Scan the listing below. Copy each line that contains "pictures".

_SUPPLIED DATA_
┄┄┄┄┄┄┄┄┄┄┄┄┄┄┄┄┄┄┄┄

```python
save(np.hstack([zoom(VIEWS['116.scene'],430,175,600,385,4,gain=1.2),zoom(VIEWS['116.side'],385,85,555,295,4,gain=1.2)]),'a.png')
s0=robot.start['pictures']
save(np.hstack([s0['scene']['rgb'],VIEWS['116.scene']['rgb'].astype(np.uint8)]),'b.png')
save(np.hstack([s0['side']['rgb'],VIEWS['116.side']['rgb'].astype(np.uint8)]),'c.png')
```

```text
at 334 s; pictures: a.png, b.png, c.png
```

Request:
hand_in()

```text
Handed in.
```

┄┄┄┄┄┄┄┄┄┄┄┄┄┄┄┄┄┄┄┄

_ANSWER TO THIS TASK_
s0=robot.start['pictures']
at 334 s; pictures: a.png, b.png, c.png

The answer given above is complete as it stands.